Robotic implantation of response neuro stimulation device. (a) Head position using Mayfield head holder. (b) Robotic registration using scalp fiducials. Panels (c) and (d) showing AP and lateral postimplantation RNS device X-rays using the robotic technique

Conclusions

Stereotactic robots can precisely guide the placement of electrodes and laser probes in 3D space and accurately perform multiple stereotactic trajectories using a frameless setup with adequate precision and in a short period of time. These capabilities avoid the need for multiple, time-consuming frame coordinate adjustments, making the procedures less susceptible for human errors and consequently complications. These advantages suggest that surgical robots are an ideal platform for the placement of SEEG electrodes. Other reports related to DBS, RNS, and LITT procedures using robotic capabilities have been described, highlighting the feasibility and similar advantages in comparison with the SEEG robotic [9, 50, 51].

Concerning safety, the SEEG robotic technique has been demonstrated to be a safe technique, with major morbidity rate of 1% compatible with other SEEG series that applied more conventional stereotactic guidance techniques. Most of the published series reported a morbidity rate ranging from 0 to 5.6% [1, 17, 23, 43]. Spire and colleagues [52] described their experience with robotic implantation of depth electrodes in four patients concurrently undergoing craniotomy and placement of subdural monitoring electrodes for the evaluation of intractable epilepsy with one complication after subdural grid placement but no complication related to depth electrode implantation. By obtaining compatible results with our larger series, the authors also believed that the SEEG system allows the safe and accurate placement of depth electrodes in an efficient manner while obviating the need of reposition the patient or removing the stereotactic frame. The main disadvantage of robotic surgery is its initial cost.
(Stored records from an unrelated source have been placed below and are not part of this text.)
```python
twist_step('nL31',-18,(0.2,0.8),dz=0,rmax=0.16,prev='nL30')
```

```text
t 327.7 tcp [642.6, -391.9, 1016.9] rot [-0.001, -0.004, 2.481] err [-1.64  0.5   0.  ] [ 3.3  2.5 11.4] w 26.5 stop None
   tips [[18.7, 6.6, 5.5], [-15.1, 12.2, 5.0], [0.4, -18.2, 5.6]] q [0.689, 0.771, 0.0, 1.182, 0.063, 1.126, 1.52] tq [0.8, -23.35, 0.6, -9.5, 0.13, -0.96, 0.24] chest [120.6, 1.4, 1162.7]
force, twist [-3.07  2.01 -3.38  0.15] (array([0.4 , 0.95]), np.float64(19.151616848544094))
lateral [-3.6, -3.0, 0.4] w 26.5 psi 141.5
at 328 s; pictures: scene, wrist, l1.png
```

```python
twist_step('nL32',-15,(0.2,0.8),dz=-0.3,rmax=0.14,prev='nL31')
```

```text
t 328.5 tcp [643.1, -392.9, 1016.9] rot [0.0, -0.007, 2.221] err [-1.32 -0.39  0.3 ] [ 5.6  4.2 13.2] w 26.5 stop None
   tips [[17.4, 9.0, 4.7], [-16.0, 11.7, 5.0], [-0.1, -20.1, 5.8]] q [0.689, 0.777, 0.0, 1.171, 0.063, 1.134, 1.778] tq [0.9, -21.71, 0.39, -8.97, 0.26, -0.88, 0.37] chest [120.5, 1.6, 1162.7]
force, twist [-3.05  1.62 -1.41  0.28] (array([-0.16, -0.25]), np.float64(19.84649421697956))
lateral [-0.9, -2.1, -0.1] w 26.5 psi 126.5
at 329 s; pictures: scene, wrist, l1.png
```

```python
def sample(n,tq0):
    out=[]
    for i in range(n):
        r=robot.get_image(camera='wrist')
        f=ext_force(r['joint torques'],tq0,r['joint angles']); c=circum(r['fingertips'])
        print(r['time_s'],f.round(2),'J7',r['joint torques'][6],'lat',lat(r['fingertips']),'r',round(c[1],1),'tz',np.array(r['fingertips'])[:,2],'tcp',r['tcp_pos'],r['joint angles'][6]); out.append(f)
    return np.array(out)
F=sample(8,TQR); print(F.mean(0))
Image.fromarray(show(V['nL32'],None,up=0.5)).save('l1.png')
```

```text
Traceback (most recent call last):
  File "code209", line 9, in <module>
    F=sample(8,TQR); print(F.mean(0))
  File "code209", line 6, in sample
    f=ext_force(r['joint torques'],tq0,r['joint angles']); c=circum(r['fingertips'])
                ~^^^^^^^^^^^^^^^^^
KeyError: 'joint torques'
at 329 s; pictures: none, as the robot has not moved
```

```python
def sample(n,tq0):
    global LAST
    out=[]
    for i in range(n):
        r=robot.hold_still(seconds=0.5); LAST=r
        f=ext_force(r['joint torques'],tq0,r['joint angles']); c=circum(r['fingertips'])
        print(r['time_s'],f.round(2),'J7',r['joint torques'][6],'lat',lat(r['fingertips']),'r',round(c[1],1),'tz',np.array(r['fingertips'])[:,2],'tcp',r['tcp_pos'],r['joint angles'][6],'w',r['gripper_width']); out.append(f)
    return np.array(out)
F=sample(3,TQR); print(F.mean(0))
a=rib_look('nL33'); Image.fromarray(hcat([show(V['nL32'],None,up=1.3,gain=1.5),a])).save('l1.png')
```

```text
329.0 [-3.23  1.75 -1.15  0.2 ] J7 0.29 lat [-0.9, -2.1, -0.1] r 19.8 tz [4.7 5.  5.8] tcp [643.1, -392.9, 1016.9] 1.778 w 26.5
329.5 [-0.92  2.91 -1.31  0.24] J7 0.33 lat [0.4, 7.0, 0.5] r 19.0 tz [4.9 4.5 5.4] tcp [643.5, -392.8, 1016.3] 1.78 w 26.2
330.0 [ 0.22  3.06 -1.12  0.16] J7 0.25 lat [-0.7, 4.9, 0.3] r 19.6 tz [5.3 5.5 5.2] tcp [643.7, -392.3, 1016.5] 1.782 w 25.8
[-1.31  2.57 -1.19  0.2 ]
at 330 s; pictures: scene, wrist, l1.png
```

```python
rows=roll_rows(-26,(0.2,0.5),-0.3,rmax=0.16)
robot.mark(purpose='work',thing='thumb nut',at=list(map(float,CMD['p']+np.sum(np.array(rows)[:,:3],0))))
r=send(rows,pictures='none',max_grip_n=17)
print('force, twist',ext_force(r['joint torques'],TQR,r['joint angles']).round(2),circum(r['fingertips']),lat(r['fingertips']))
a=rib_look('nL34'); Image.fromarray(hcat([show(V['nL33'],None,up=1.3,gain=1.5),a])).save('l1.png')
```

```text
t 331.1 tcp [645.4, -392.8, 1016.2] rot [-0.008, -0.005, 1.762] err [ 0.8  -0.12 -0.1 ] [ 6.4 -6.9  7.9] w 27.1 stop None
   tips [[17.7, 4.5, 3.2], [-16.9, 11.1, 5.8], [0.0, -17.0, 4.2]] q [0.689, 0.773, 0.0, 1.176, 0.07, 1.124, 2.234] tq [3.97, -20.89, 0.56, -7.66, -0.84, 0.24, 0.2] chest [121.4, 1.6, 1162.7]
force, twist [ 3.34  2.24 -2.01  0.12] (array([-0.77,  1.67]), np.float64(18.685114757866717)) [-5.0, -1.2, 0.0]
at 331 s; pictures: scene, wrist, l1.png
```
Technological developments in imaging guidance, digital imaging methods, and the more widely use of robotized devices in different medical fields have contributed to the recent and progressive systematic application of robotic surgery in neurosurgery. This statement is specifically relevant in epilepsy surgery and particularly relevant for the SEEG method. The intrinsic features of the SEEG method and technique, with its absolute necessity for high accuracy in multiple trajectories, provide the ideal clinical scenario for the routine application of robotics. The robotic technique is demonstrated to be safe, accurate, and efficient in anatomically defining the epileptogenic zone, proving its feasibility, minimal invasiveness, and reliability, without compromising efficiency. Although further studies are needed, the initial promising results are encouraging and possibly predictive of the further widespread application of this technology in the field of epilepsy surgery as well as in other neurosurgery subspecialties in the near future.